Does Your Child Love To Kiss And Hug? Show Him How Far The Limit Is (and With Whom He Should Not Do It)

Some young children show affection through kisses. But there are limits to it

Children from a very young age know the world through touch. It is not uncommon then that they show their affection through kisses, caresses, hugs and contacts (and even sometimes, biting). According to experts, children who kiss and hug everyone should know that there is a limit to it.

It is very cute when the little ones are affectionate. We love that our children fill us with hugs and kisses. But what happens when those kisses and hugs are distributed everywhere, to any person or friend from the nursery? Almost without asking, there they go, with their kisses (sometimes on the mouth) and their hugs of tenderness, without realizing that sometimes they are not respecting each other’s space. And that is something that parents must teach.

According to Fatherly, and according to family therapist Dolan Del Vecchio, it is parents who have to shape children’s behavior and teach them to respect each other, and make them understand that kisses and hugs, no matter how beautiful they are demonstrations of affection, should not always be given at any time, place, much less to anyone without asking. The therapist says “Many parents do not respect their child’s own physical boundaries, much less the physical boundaries between husband and wife. Parents need to have an idea of ​​their own reasonable boundaries with each other, with other adults, and with their children, because if they don’t their children are going to do whatever they do.

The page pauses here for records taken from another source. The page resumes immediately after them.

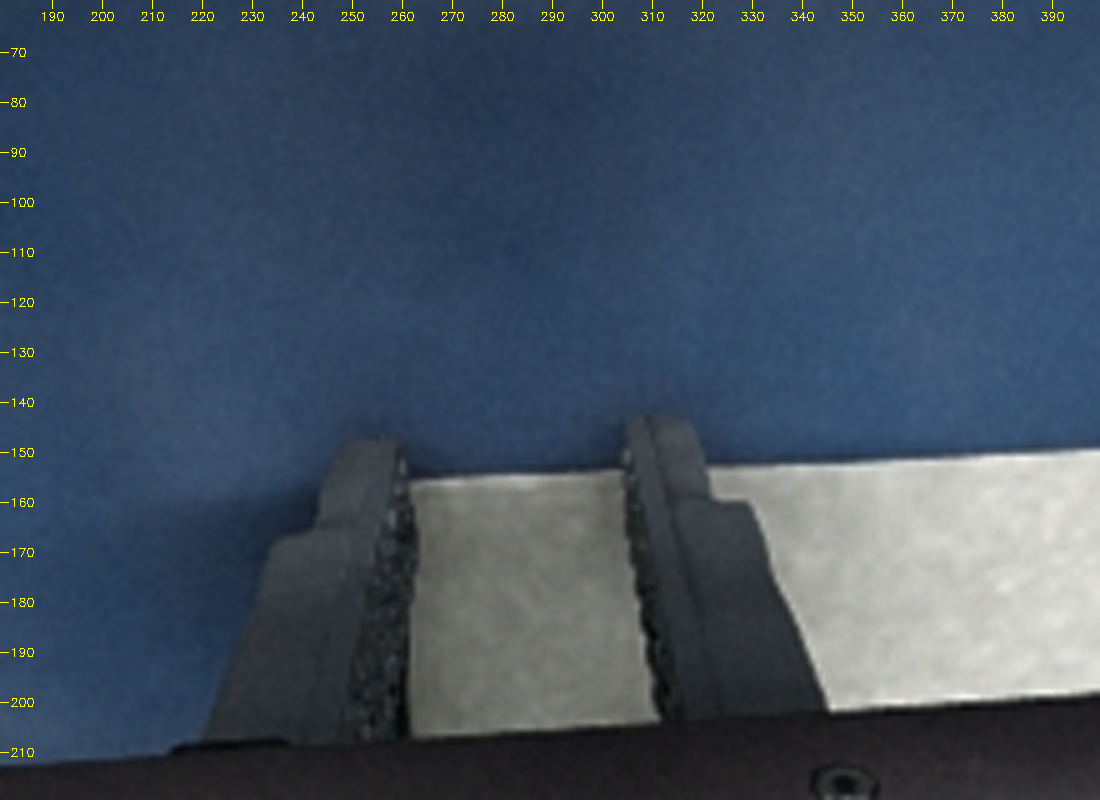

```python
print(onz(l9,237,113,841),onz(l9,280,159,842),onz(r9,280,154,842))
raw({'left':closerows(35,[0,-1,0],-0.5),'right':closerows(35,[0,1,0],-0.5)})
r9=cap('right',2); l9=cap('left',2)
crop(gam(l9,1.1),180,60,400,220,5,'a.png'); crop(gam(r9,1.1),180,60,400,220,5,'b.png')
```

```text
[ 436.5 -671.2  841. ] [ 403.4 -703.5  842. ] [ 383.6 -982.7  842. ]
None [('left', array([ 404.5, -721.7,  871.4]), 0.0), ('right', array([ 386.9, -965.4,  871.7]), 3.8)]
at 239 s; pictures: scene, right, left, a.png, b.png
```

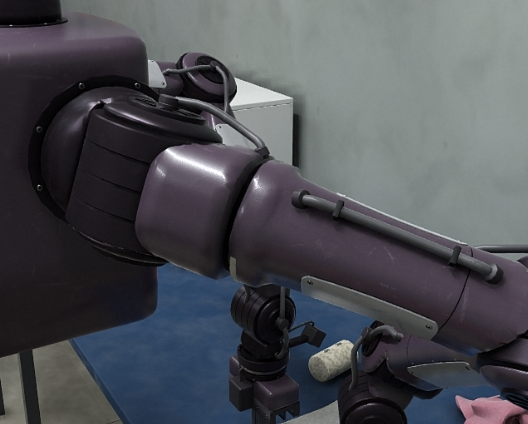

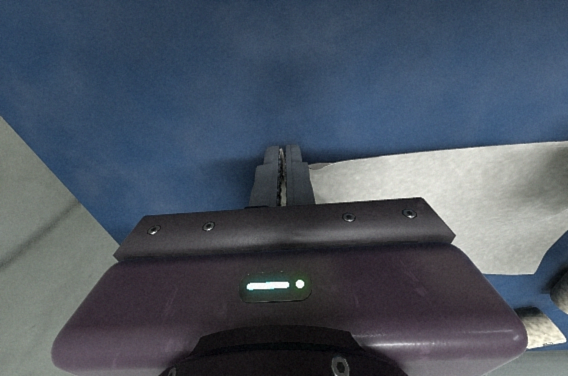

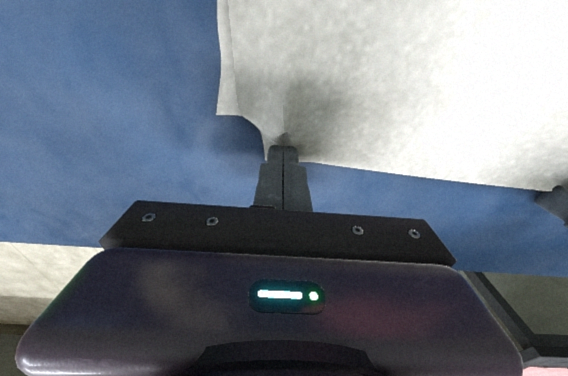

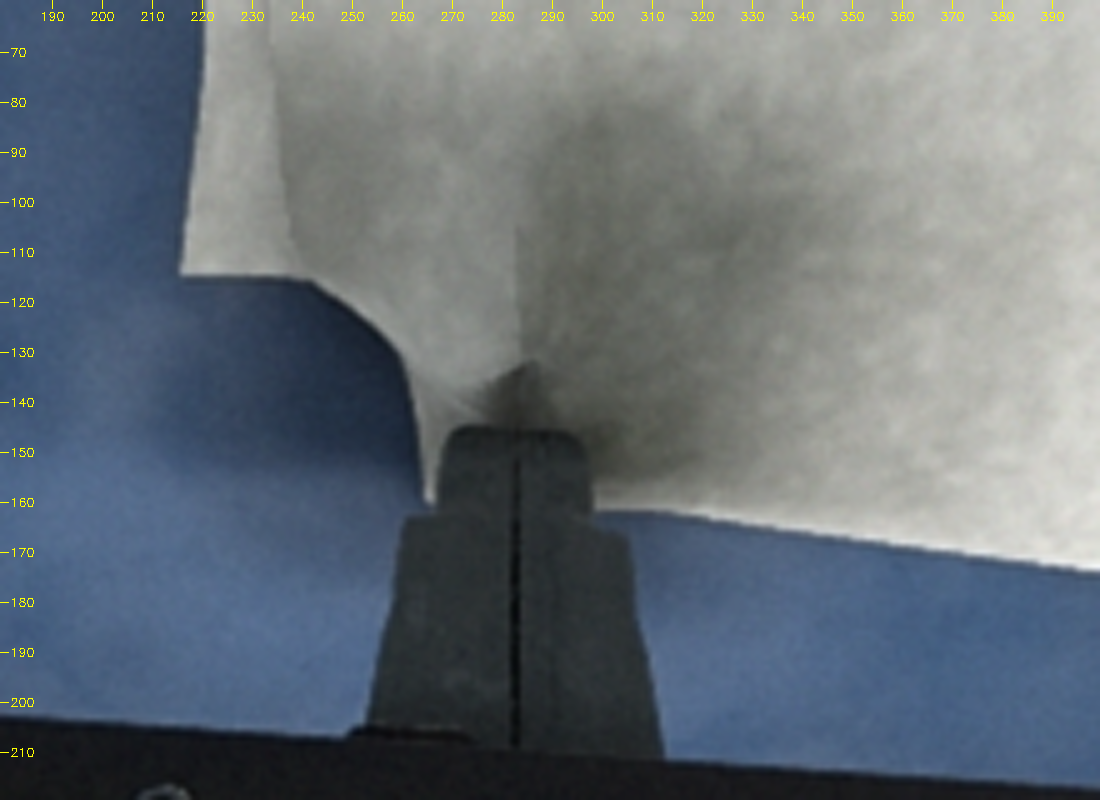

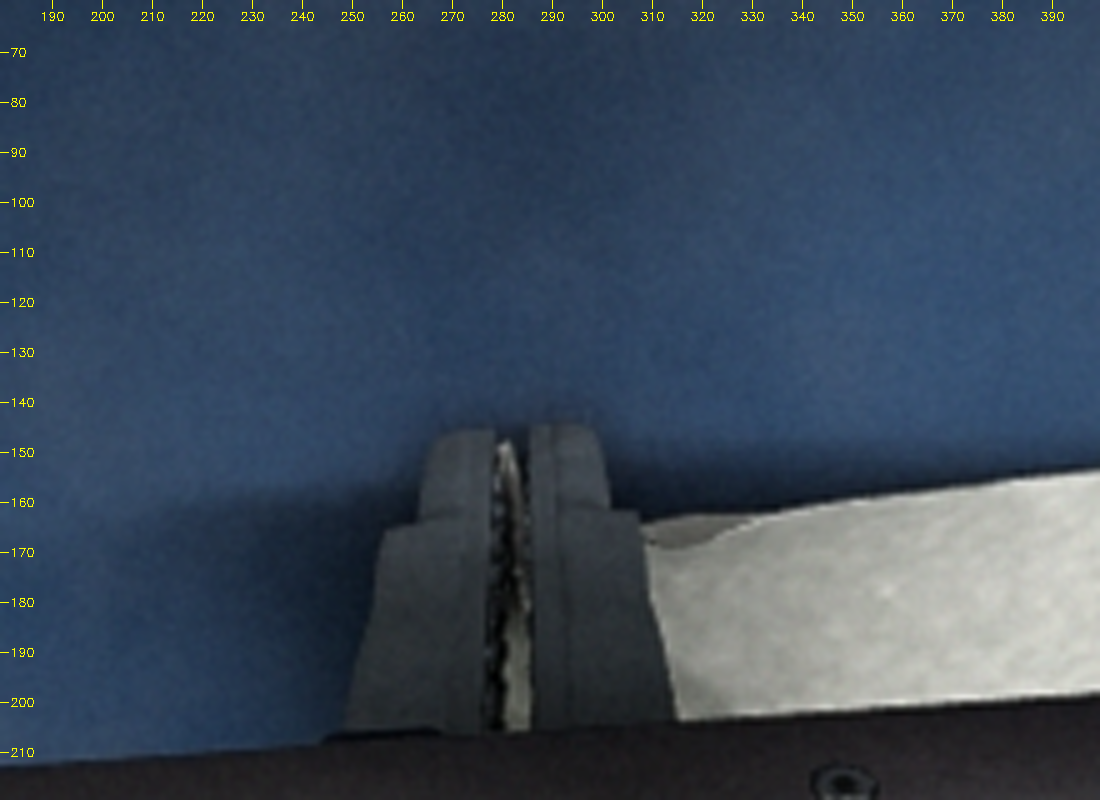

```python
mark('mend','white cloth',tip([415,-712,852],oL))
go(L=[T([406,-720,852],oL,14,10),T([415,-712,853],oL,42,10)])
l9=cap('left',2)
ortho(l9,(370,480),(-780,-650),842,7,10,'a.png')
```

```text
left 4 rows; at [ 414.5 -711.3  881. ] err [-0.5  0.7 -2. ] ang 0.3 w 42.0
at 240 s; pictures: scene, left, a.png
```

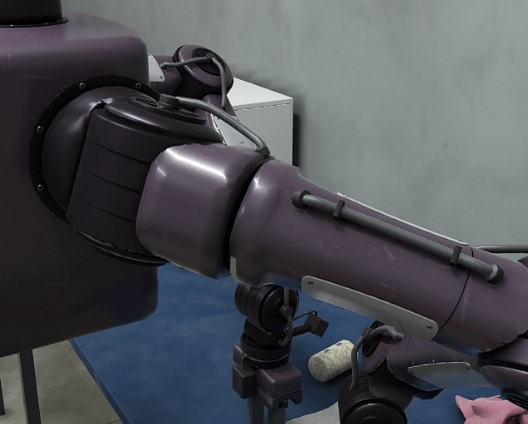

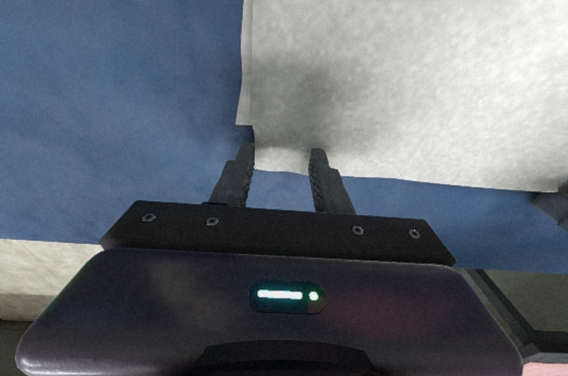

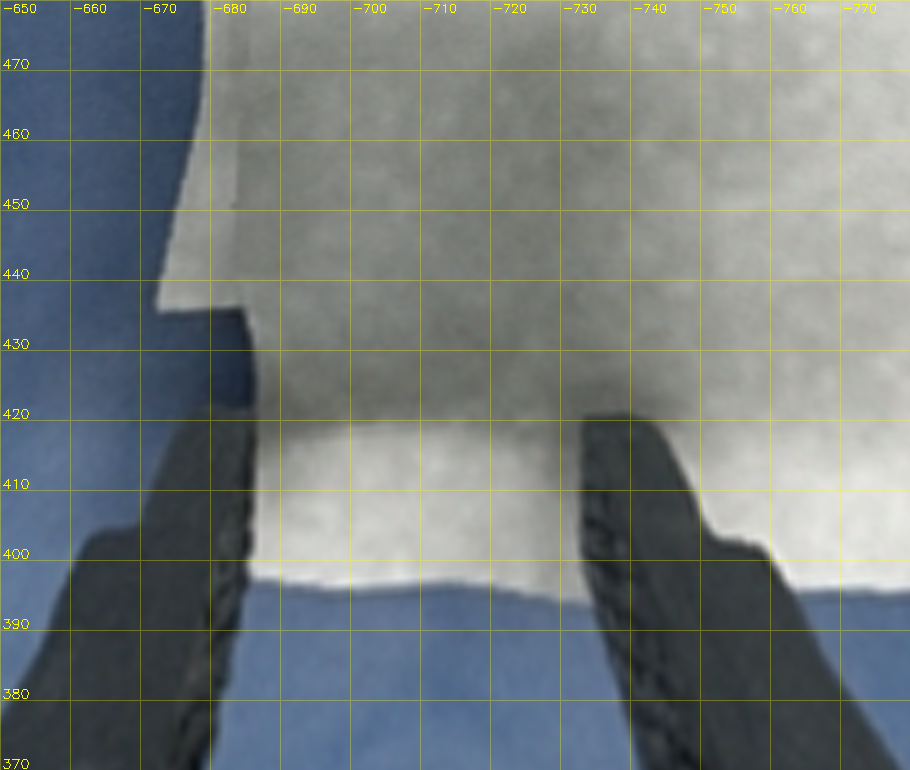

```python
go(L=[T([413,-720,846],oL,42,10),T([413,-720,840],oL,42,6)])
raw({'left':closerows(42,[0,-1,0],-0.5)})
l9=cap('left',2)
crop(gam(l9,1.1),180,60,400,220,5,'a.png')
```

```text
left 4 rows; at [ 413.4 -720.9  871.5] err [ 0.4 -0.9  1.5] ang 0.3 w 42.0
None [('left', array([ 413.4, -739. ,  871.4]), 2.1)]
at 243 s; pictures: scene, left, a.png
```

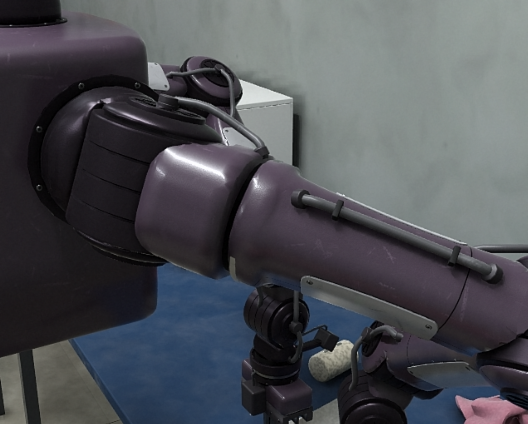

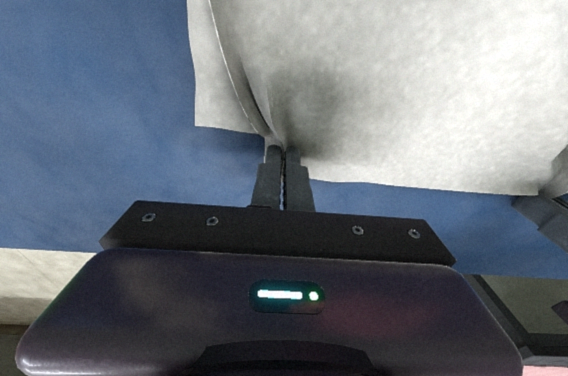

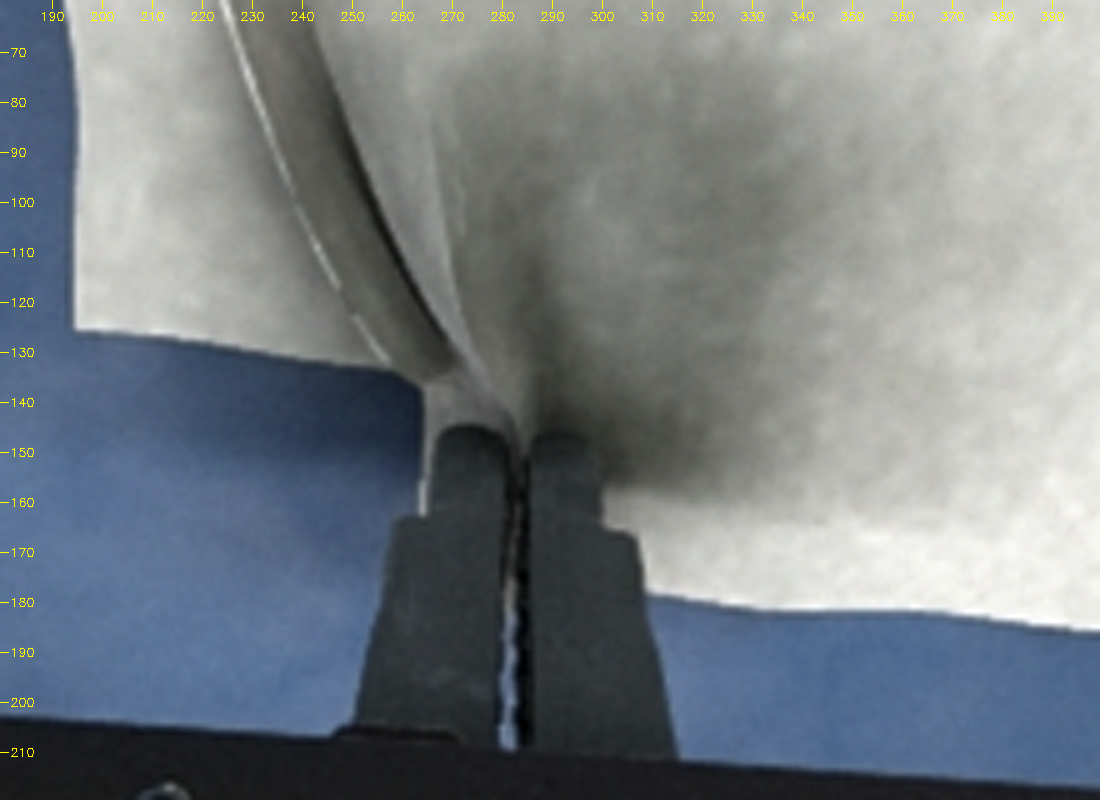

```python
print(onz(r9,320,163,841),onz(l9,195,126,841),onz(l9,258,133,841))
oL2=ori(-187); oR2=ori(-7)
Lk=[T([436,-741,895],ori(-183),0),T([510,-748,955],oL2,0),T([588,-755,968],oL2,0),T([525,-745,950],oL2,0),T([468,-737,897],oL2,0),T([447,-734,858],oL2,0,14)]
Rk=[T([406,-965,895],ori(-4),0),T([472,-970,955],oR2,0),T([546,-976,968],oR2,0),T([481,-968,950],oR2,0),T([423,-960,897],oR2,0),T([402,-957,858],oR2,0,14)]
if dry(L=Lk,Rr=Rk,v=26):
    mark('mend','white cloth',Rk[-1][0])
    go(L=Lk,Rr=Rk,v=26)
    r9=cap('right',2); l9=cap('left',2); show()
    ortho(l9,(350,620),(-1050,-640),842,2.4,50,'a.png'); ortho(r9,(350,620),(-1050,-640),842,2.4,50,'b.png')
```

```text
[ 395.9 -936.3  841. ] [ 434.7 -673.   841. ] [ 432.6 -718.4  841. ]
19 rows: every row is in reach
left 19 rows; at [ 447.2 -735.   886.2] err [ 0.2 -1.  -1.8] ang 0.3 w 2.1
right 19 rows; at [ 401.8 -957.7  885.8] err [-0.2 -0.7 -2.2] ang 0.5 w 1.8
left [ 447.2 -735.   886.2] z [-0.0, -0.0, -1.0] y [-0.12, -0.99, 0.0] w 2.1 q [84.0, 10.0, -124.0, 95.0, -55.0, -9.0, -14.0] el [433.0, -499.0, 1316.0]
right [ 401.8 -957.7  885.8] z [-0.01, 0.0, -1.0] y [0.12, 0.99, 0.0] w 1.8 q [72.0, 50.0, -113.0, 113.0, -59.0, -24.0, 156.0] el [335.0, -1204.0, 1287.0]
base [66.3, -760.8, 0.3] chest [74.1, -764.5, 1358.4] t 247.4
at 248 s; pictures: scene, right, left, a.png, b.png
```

That is, if you are to take your son by force to kiss him and hug him, even if he screams that he does not want to, then he or she can replicate that behavior with his classmates or classmates from school.

Ask permission before the demonstration

Del Vechio wants to make it clear that, when a child has not yet mastered language, it is normal for children to grab others and hug and need to be grabbed and hugged by their parents, but as they grow older, it is the parents who through language must explain to your children that not all friends want to be kissed profusely.

It is okay for parents to encourage their child to hug a preschool friend when meeting or leaving school as a welcome and farewell greeting. It’s also okay to encourage a child to ask questions before hugging and kissing the friend. But the therapist explains that what is also important is that the child understands that the problem is not in the affect, but in not asking permission.

What must be achieved is balance. In other words, make the child understand that showing affection is fine, since it is a value in friendship, but that respect for the other, their body and their personal space is essential.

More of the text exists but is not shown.